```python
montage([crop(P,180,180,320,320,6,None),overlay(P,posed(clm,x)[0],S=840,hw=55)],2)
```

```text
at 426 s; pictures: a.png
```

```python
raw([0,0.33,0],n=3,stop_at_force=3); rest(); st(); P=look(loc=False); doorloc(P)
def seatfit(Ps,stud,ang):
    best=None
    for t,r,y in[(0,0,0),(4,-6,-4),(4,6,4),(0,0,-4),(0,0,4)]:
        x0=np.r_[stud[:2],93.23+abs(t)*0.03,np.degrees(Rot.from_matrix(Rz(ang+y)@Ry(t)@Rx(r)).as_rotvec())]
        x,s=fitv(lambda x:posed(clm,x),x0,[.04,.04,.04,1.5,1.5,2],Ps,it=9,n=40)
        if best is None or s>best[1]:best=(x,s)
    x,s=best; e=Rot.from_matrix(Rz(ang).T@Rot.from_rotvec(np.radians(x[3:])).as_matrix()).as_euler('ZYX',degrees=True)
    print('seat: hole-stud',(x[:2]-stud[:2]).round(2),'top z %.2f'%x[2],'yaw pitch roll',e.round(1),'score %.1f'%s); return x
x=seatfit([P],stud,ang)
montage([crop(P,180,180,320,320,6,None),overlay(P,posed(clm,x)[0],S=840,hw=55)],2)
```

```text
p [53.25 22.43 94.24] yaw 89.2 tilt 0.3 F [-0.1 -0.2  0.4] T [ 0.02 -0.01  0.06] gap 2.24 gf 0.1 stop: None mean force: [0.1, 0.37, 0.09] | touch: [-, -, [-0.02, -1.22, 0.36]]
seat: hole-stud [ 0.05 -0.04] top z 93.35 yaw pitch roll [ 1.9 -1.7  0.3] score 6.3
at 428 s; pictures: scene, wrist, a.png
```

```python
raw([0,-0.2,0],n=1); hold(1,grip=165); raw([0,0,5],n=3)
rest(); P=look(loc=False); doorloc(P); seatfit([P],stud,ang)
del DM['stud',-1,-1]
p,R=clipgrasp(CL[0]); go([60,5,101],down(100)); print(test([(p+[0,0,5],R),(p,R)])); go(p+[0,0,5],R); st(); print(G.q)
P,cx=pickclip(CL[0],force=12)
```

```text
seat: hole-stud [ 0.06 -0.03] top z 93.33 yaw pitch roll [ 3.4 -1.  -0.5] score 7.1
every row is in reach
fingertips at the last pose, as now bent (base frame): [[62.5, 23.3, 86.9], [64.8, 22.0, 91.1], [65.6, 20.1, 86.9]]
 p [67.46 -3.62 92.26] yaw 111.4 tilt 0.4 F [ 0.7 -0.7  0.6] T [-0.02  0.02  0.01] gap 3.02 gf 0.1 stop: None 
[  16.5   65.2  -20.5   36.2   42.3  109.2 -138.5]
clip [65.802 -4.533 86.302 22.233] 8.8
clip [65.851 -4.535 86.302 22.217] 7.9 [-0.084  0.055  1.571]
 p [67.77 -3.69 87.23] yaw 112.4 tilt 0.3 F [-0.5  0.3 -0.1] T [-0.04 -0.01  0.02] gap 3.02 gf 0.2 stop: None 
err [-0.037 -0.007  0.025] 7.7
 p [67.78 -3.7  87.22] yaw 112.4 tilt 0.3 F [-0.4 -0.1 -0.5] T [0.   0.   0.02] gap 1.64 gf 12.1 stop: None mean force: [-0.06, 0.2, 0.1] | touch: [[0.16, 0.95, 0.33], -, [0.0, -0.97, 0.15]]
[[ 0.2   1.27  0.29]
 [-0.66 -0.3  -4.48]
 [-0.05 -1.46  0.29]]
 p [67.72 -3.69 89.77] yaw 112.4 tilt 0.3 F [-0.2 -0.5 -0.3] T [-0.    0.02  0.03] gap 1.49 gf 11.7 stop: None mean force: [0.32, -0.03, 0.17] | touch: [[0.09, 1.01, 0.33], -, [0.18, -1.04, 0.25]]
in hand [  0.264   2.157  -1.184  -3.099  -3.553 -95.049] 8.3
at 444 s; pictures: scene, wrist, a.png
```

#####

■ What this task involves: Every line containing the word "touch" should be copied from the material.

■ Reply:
p [53.25 22.43 94.24] yaw 89.2 tilt 0.3 F [-0.1 -0.2  0.4] T [ 0.02 -0.01  0.06] gap 2.24 gf 0.1 stop: None mean force: [0.1, 0.37, 0.09] | touch: [-, -, [-0.02, -1.22, 0.36]]
 p [67.78 -3.7  87.22] yaw 112.4 tilt 0.3 F [-0.4 -0.1 -0.5] T [0.   0.   0.02] gap 1.64 gf 12.1 stop: None mean force: [-0.06, 0.2, 0.1] | touch: [[0.16, 0.95, 0.33], -, [0.0, -0.97, 0.15]]
 p [67.72 -3.69 89.77] yaw 112.4 tilt 0.3 F [-0.2 -0.5 -0.3] T [-0.    0.02  0.03] gap 1.49 gf 11.7 stop: None mean force: [0.32, -0.03, 0.17] | touch: [[0.09, 1.01, 0.33], -, [0.18, -1.04, 0.25]]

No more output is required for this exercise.